Un roman agréable à lire et qui décrit bien l’état dans lequel devait être les Japo­nais qui accep­taient le sacri­fice suprême pour défendre les valeurs de leur pays. Je trouve que, par rapport à notre époque où des gens sont prêts à tuer et se faire tuer pour défendre leur concep­tion de la reli­gion qu’ils veulent impo­ser au monde entier, réflé­chir sur ce sujet est intéressant.

Citations

Début du roman

Je noue le « hachi­maki » au couleur de notre Japon éter­nel autour de mon casque. J’ai effec­tué ce geste avec lenteur et solen­nité, sans pensées sans émotions. Le froid dans mes veines, le temps s’est arrêté, je suis une fleur de ceri­sier pous­sée par le vent.
Ai-je le choix ? Ai-je eu le choix il y a un mois, quand nous avons été réunis par les offi­ciers au petit matin sur la base aéro­nau­tique ? Le soleil se levait, rond et rouge, l’image du drapeau impé­rial. Ils ont annoncé que notre esca­drille se portait volon­taire pour deve­nir des « Kiku­sui », des « chry­san­thèmes flot­tants ». C’est le nom poétique donné au sacri­fice d’un avion et de son pilote sur un navire ennemi. Pour être plus exact, ils nous ont demandé sans nous deman­der : « Ceux d’entre vous qui ne veulent pas donner leur vie pour notre grand empire nippon n’y seront pas forcés, qu’ils lèvent la main, ceux qui ne se sentent pas capables d’ac­cep­ter cet honneur. Qu’ils lèvent la main maintenant ! »
Nous étions prêts. Personne n’au­rait osé refu­ser la mission, aucun soldat japo­nais n’ar­ri­vera jamais à cette igno­mi­nie. Être volon­taire est le devoir du combat­tant. Il n’est pas en son pouvoir d’agir autre­ment. Et nous n’avions qu’une envie, être à la hauteur. Celui qui aurait levé la main aurait été vu comme un traître. En réalité, mes cama­rades et moi étions téta­ni­sée. À vingt et un ans, j’ai l’hon­neur d’ac­cep­ter de mourir pour l’empire du Grand Japon. Je dissi­mule le vertige qui me saisit.

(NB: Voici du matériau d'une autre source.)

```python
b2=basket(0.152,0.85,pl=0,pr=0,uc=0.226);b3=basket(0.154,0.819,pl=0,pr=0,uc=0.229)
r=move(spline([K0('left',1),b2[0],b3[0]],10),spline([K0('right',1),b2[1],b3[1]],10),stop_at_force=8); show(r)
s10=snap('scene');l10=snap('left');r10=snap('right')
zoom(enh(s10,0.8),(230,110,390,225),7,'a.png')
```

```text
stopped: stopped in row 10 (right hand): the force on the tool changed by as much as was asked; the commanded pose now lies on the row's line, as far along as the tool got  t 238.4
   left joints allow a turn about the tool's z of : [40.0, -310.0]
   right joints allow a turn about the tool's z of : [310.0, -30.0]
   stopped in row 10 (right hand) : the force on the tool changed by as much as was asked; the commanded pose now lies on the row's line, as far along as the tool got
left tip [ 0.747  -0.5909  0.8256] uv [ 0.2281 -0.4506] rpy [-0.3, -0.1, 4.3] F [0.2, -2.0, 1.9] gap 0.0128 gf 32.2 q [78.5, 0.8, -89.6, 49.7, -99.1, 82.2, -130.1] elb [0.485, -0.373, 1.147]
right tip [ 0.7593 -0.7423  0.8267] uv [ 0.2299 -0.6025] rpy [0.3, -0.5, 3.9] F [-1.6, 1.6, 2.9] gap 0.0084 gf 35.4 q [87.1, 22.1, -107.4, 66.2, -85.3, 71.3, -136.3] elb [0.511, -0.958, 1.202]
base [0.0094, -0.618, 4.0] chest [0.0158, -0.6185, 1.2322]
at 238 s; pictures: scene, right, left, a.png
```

La philosophie de sa grand mère qui l’a élevé

Grand-mère cite le « bushido » comme la source de l’es­prit de l’ar­mée. Se compor­ter avec courage, droi­ture, bien­veillance et poli­tesse était le credo du samou­raï. Ce combat­tant devait aussi mépri­ser la mort et choi­sir de se tuer dans certaines circons­tances. Envi­sa­geant sa fin avec déta­che­ment, le guer­rier devais choi­sir soigneu­se­ment le moment où ils allaient procé­der au « seppuku », agir comme s’il n’était déjà plus de ce monde. Elle citait un « bushi » célèbre : « La recti­tude est le pouvoir de prendre une réso­lu­tion selon une certaine ligne de conduite conforme à la raison, sans hési­ta­tion – mourir quand il est bon de mourir, frap­per quand il est bon de frapper. »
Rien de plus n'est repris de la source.